8月19日、本サイト提携メディア『時事ジャーナル』の取材を総合すると、検察の懲戒件数は2020年に8人、2021年に3人、2022年に11人、2023年に3人、2024年に17人で、昨年が歴代最高件数を記録した。
昨年の懲戒事案を種類別に見ると、免職が5人、停職が17人、減給が2人、戒告が1人で、免職および停職件数が大幅に増加したことがわかった。
同期間の警察の懲戒件数は、2020年が426人、2021年が493人、2022年が471人、2023年が486人、2024年が536人で、毎年増加傾向を示した。
単純な数字だけでは警察より検察の方が懲戒を受けていないように見えるが、実際はそうではない。韓国の検事の定員は2292人に過ぎないが、警察は13万人を超える。そのため、昨年の懲戒率を計算すると検察は0.7%で、警察(0.4%)よりも高い水準を記録した。
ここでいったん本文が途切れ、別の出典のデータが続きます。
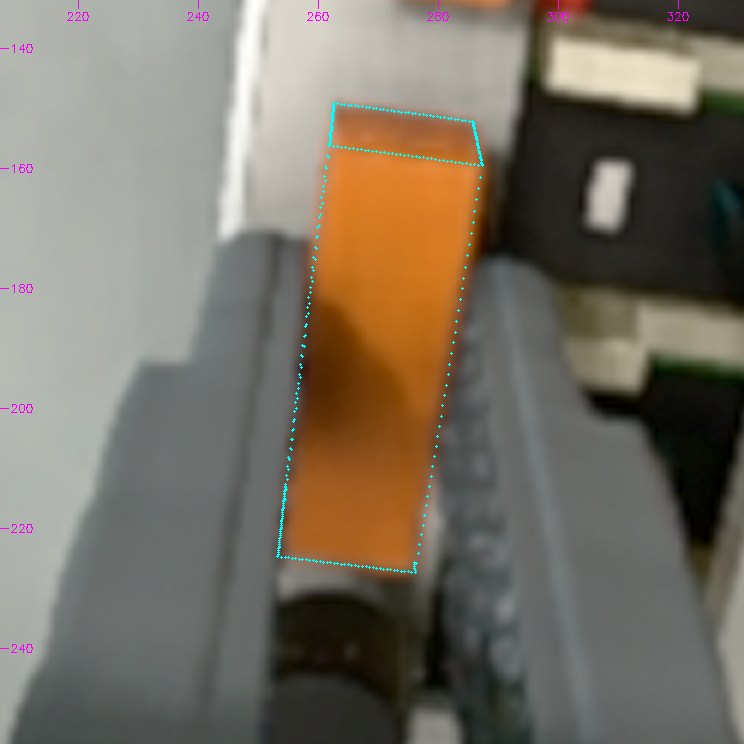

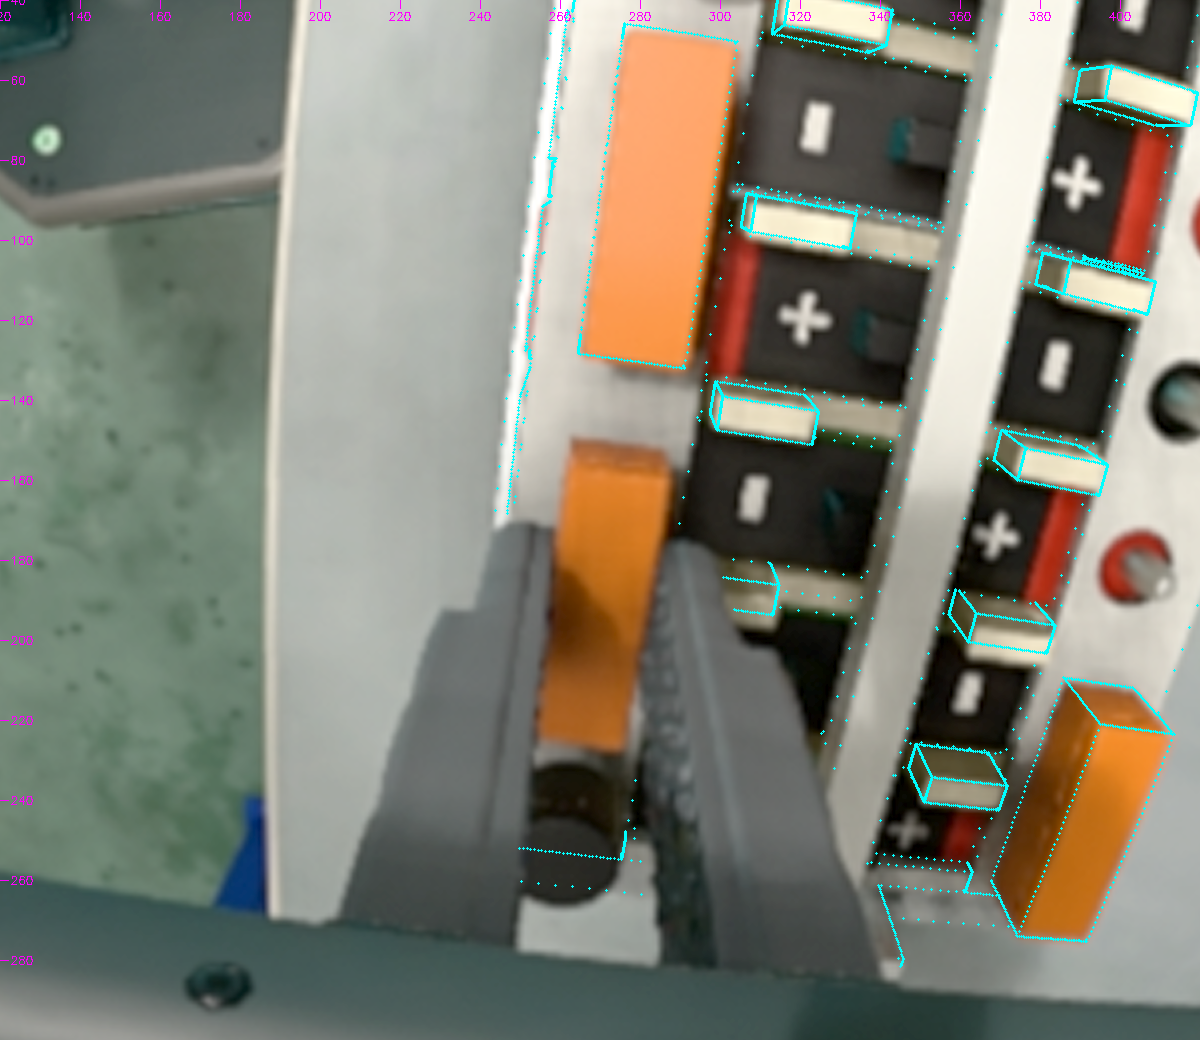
検察・警察のいずれも懲戒件数が増加したことには「事情がある」という声も多い。
検察は2021~2023年まで一人もなかった免職件数が2024年には5件も発生したが、その顔ぶれを見ると、シン・ソンシク前法務研修院研究委員、イ・ソンユン前ソウル中央地検長(現・共に民主党議員)、パク・ウンジョン部長検事(現・祖国革新党議員)など、多くが当時の尹錫悦(ユン・ソンニョル)政権と対立した現職検事たちだった。
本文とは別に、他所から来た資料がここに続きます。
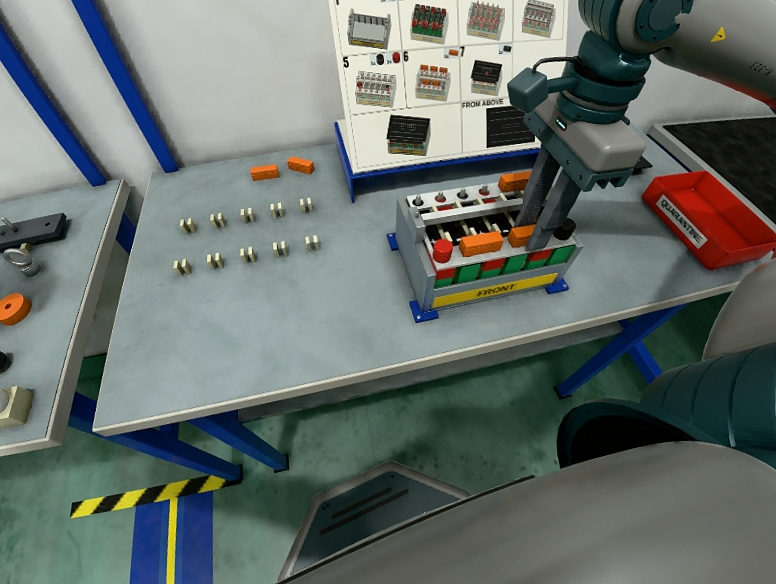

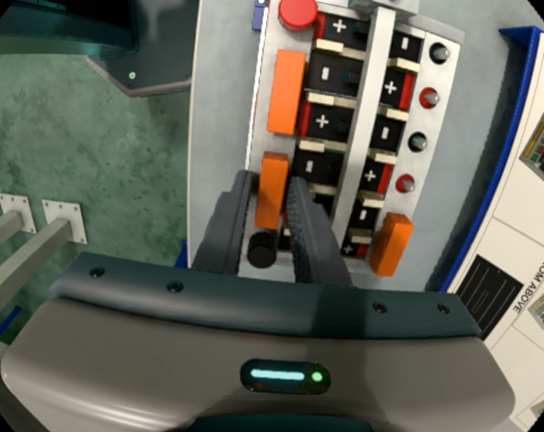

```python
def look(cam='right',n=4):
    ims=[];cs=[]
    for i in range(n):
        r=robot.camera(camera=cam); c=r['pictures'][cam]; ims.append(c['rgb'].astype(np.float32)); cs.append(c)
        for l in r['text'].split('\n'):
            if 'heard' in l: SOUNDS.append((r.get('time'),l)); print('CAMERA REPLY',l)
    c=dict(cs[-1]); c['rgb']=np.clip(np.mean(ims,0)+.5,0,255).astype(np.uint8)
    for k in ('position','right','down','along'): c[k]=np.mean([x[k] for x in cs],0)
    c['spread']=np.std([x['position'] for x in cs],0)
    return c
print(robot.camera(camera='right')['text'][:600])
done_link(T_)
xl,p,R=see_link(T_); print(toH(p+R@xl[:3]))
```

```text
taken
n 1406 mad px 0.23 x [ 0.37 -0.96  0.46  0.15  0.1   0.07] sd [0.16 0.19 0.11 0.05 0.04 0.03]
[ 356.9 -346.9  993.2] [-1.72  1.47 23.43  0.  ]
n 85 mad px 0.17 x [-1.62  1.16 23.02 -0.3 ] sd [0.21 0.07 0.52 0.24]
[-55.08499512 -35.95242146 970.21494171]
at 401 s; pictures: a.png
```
停職処分も政治的な論争に巻き込まれた事例が少なくなく、実際の不正による純粋な懲戒事例は数えるほどだというのが検察庁内部関係者の説明だ。
警察もまた、毎年のように懲戒基準を厳しくしてきたため、逆説的に処分件数が増加していると嘆いている。
警察庁監察係に勤務するとある関係者は、「毎年のように量定基準が高まり、以前なら懲戒理由にならなかったことまで見つけて処分するので、数字が多く見える側面がある。懲戒件数が多いことが、必ずしも不正が深刻化していることに直結するわけではないと考える」と説明した。
警察庁関係者はさらに、「懲戒に関して監察中心から予防中心に変えるため、昨年は非行予防課を別途設けて運営するなど自助努力を傾けている。他の官署(警察署)で懲戒が発生した場合は、全国の総警級以上の幹部に指揮参考資料を作成して配布し、人権保護のための内部教育も強化している」と付け加えた。
専門家は、検察・警察の懲戒プロセスが異なるだけに、互いの仕組みを模倣する必要があるという解決策も提示している。
検事の場合は別途の検事懲戒法が適用され、警察・消防公務員などと異なり罷免の段階がない。また、検察総長を懲戒請求権者としているため、「身内擁護」との批判から自由でない。これを受け、現在の李在明(イ・ジェミョン)政権は発足直後、法務部長官も検事懲戒を請求でき、懲戒種類に罷免を追加する内容の検事懲戒法改正案を通過させ、施行を控えている。
一方、懲戒発生時に法務部官報などで懲戒理由を外部に公開する検察とは異なり、警察は懲戒関連事項を個人情報と見て非公開にしている。
これについてチョ・ジホ警察庁長は人事聴聞会当時、警察懲戒結果の外部公開を検討すると述べたが、現在まで進展した議論はなされていない。
東国(トングク)大学警察行政学科のイ・ユンホ教授は、「懲戒というのは多様な個人的・社会的要因によって発生するため、事前に予測しにくい側面がある」としながらも、「ただ警察の場合、成績中心の採用によって人間性を綿密に検証できていないという限界がある。警察の倫理意識を高めることができる人間性教育が何より重要だ」と提言した。
また、「検察のように懲戒発生時に具体的な理由を外部に公開することも、不正を働いた場合にどのような不利益が及ぶかを自ら検閲できるという観点で役立つだろう」と述べている。